Sabtu, 16 November 2013

Indeks Spesialisasi Perdagangan


ISP (Indeks Spesialisasi Perdagangan)

Indeks Spesialisasi Perdagangan (ISP) digunakan untuk mengetahui peran Indonesia dalam perdagangan gula, apakah sebagai negara eksportir atau importir. Secara matematis, Tambunan (2004) merumuskan penghitungan indeks spesialisasi perdagangan sebagai  berikut:

ISP = ( Xia - Mia ) / ( Xia + Mia) ………. (1)

Keterangan:
X         =  Ekspor
M         =  Impor
i           =  Komoditas tertentu
a          =  Negara

Nilai dari ISP  adalah antara -1 dan +1.  Jika nilai dari ISP (0 < ISP 1), maka komoditas bersangkutan mempunyai daya saing yang kuat atau negara tersebut cenderung sebagai pengekspor komoditas tersebut (supply domestik lebih besar daripada permintaan domestik). Sebaliknya, daya saing rendah atau cenderung sebagai pengimpor (supply domestik lebih kecil daripada permintaan domestik) jika nilai ISP negatif (-1≤ISP<0).  Jika indeksnya naik berarti daya saingnya naik dan sebaliknya (Tambunan, 2004). ISP  juga dapat digunakan untuk mengidentifikasi tingkat pertumbuhan suatu komoditas dalam perdagangan yang terbagi ke dalam 5 tahap, yaitu:

1.   Tahap pengenalan

Tahap pengenalan adalah tahap ketika suatu industri (forerunner) di suatu negara (sebut A) mengekspor produk-produk baru dan industri pendatang belakangan (latercomer) (negara B) mengimpor produk-produk tersebut. Dalam tahap ini, nilai indeks ISP adalah -1,00 sampai -0,50.
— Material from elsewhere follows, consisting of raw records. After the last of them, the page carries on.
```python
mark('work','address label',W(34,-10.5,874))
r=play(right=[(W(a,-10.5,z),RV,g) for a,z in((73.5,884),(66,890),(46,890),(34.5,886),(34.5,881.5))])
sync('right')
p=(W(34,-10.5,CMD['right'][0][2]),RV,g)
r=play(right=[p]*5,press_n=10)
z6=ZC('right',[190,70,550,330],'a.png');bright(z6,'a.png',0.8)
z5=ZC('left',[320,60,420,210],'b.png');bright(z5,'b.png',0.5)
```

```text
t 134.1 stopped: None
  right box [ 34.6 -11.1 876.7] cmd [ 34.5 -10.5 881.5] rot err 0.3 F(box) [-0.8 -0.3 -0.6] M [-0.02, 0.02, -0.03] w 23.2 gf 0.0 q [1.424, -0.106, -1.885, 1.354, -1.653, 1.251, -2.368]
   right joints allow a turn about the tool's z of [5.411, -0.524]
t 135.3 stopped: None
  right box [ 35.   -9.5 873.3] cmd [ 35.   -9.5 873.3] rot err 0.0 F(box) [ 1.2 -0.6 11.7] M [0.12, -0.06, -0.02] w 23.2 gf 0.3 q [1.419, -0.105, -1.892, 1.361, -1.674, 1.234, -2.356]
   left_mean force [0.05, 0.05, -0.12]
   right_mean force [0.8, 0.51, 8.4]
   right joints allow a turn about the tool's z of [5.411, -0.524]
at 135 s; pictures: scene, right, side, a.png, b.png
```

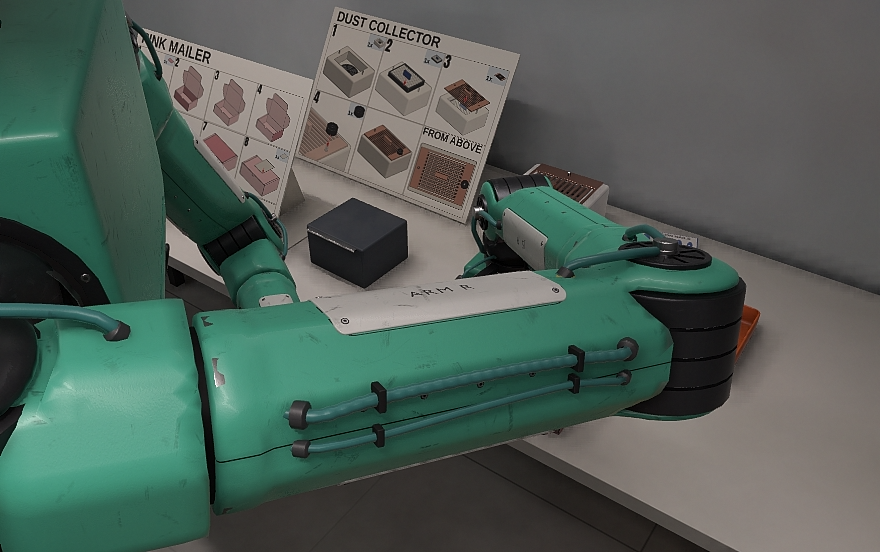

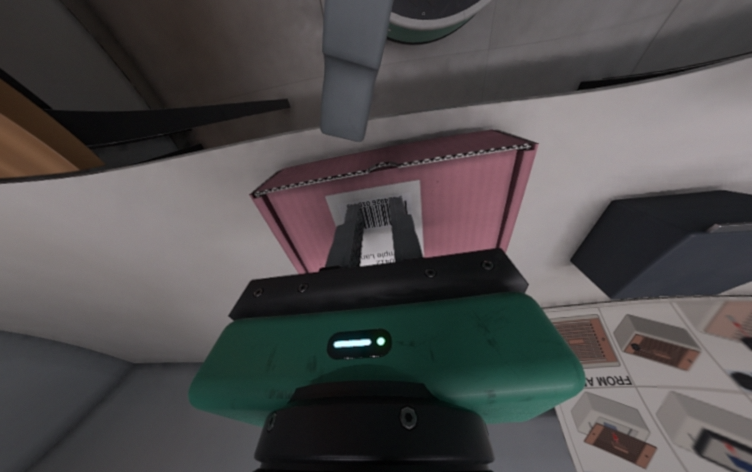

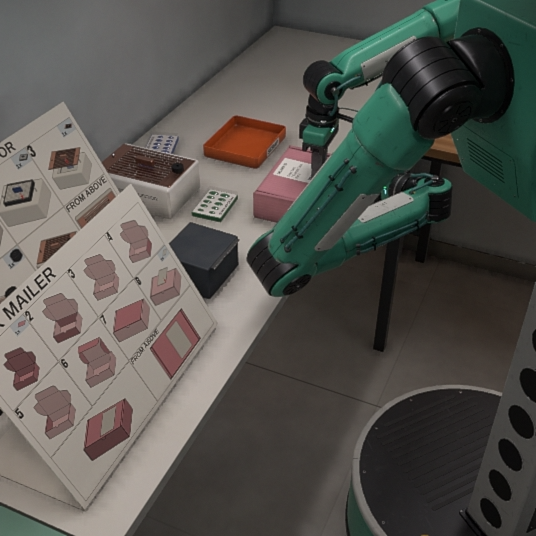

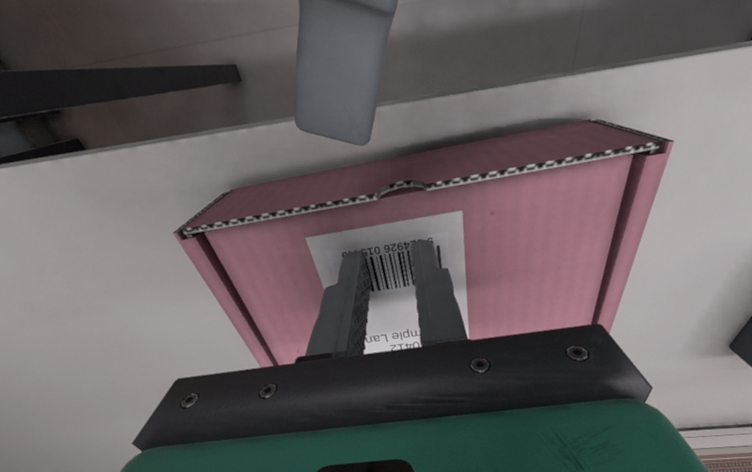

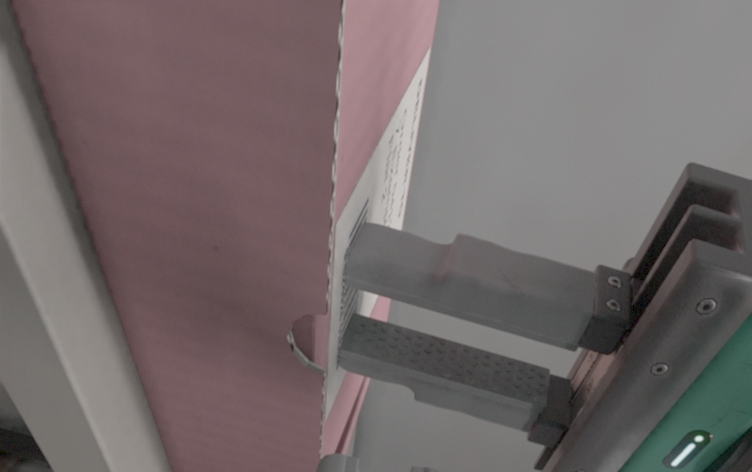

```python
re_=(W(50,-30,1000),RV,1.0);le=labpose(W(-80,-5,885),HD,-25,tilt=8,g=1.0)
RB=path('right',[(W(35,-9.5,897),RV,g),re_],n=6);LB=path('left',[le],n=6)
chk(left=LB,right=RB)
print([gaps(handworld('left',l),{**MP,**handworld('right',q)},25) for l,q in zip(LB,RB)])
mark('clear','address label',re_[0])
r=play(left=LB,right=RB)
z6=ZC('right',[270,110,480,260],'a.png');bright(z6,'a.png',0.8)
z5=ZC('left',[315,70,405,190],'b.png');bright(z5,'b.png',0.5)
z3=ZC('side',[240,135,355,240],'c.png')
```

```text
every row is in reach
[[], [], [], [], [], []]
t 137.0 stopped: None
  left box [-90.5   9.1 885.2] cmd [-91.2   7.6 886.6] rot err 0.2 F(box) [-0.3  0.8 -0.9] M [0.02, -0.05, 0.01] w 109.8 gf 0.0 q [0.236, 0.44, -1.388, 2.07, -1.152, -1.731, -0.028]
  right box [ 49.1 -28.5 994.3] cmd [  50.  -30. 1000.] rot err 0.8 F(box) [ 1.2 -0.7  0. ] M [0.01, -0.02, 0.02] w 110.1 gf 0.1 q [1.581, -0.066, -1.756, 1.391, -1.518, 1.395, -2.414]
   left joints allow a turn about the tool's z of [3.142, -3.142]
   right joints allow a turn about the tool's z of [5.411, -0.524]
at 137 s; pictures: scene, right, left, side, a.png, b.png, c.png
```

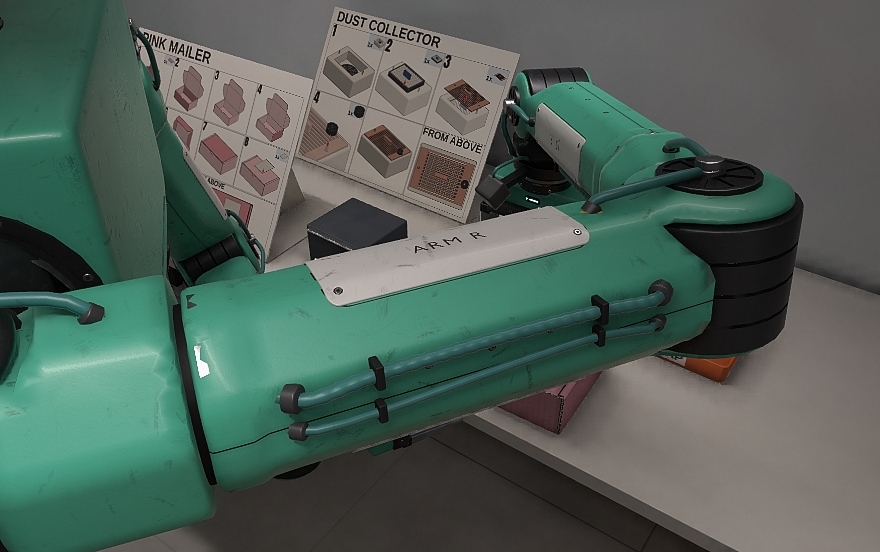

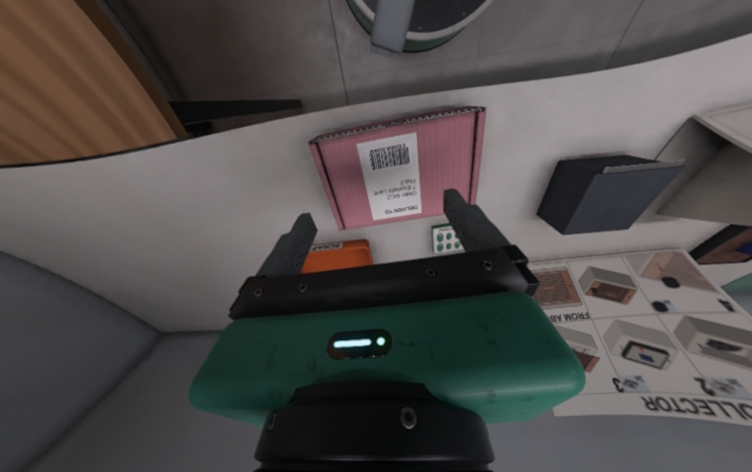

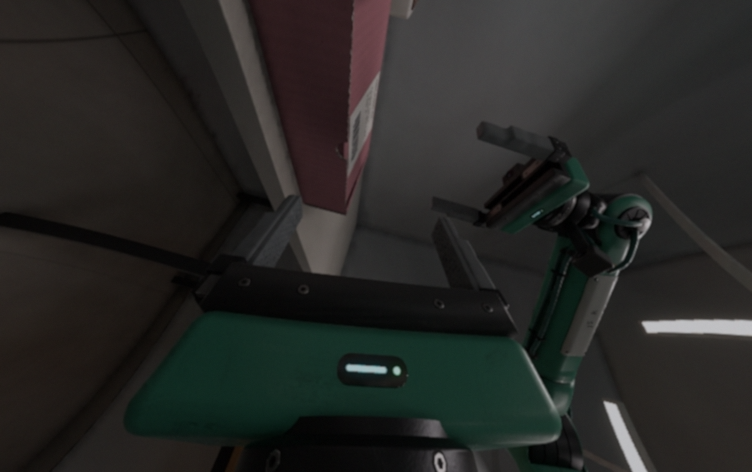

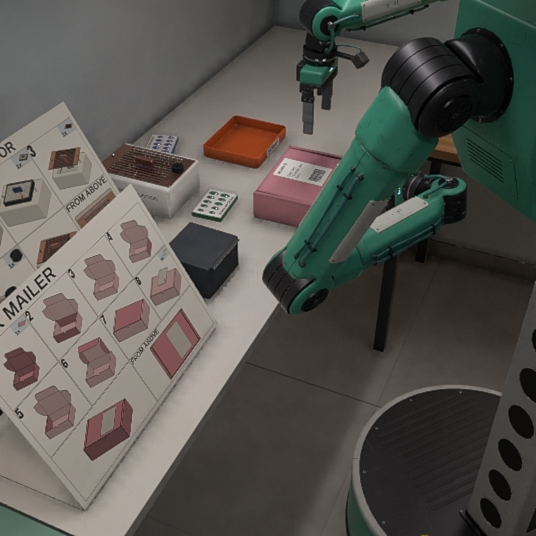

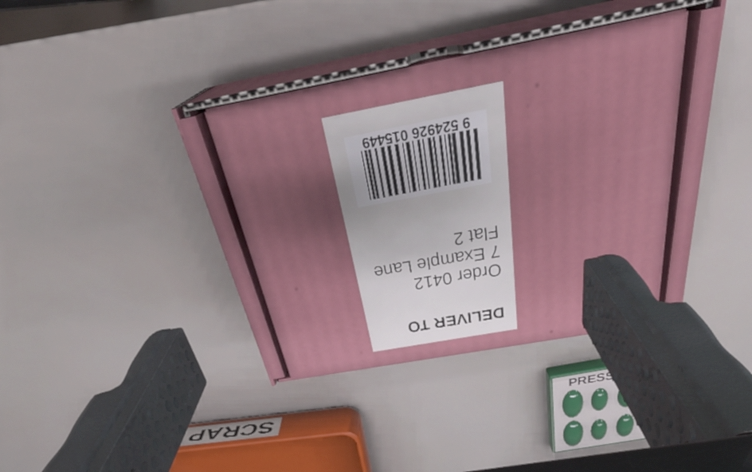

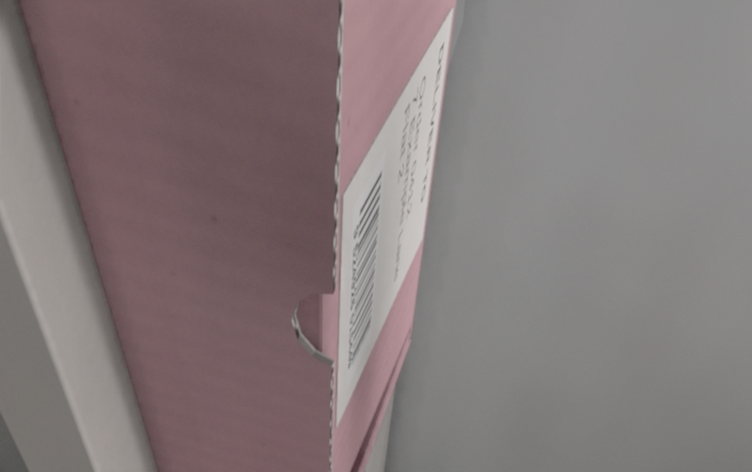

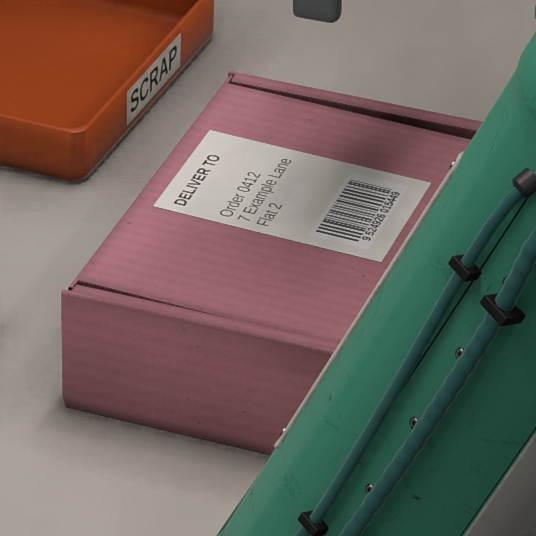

2.   Tahap subtitusi impor

Pada tahap subtitusi impor, nilai indeks ISP naik antara - 0,51 sampai 0,00. Pada tahap ini, industri di negara B menunjukkan daya saing yang sangat rendah, karena tingkat produksinya tidak cukup tinggi untuk mencapai skala ekonominya. Industri tersebut mengekspor produk-produk dengan kualitas yang kurang bagus dan produksi dalam negeri masih lebih kecil daripada permintaan dalam negeri. Dengan kata lain, untuk komoditas tersebut, pada tahap ini negara B lebih banyak mengimpor daripada mengekspor. 

3.   Tahap pertumbuhan

Pada tahap pertumbuhan nilai indeks ISP negara B naik antara 0,01 sampai 0,80, dan industri di negara B melakukan produksi dalam skala besar dan mulai meningkatkan ekspornya. Di pasar domestik, penawaran negara B untuk komoditas tersebut lebih besar daripada permintaan.

4.   Tahap kematangan

Pada tahap kematangan nilai indeks negara B berada pada kisaran 0,81 sampai 1,00. Pada tahap ini produk yang bersangkutan sudah pada tahap standardisasi, terutama dalam hal yang menyangkut teknologi yang dikandungnya. Pada tahap ini negara B merupakan negara net exporter.

5.   Tahap kembali mengimpor

Pada tahap kembali mengimpor nilai indeks ISP negara B kembali menurun antara 1,00 sampai 0,00. Pada tahap ini industri di negara B kalah bersaing di pasar domestiknya dengan industri dari negara A, dan produksi dalam negeri lebih sedikit dari permintaan dalam negeri.
Metode yang digunakan untuk mengetahui posisi perdagangan gula Indonesia di pasar internasional dilakukan dengan metode Import Dependency Ratio (IDR). IDR atau rasio ketergantungan impor yaitu alat yang digunakan untuk melihat tingkat ketergantungan impor suatu negara terhadap komoditas tertentu. Dengan menganalisis IDR dapat diketahui seberapa besar ketergantungan impor suatu negara terhadap suatu komoditas. Secara matematis, rasio ketergantungan impor dapat dirumuskan sebagai (Pusat Data dan Informasi Pertanian, 2009) :

IDR = M / Produksi + M-X x 100 ………...…...(2)

Keterangan :   
M   = impor
X   = ekspor
I   = jenis barang
A  = negara

Semakin besar nilai IDR maka ketergantungan impor negara tersebut terhadap suatu komoditas juga semakin tinggi, dan sebaliknya semakin kecil nilai IDR maka ketergantungan impor suatu negara juga semakin rendah.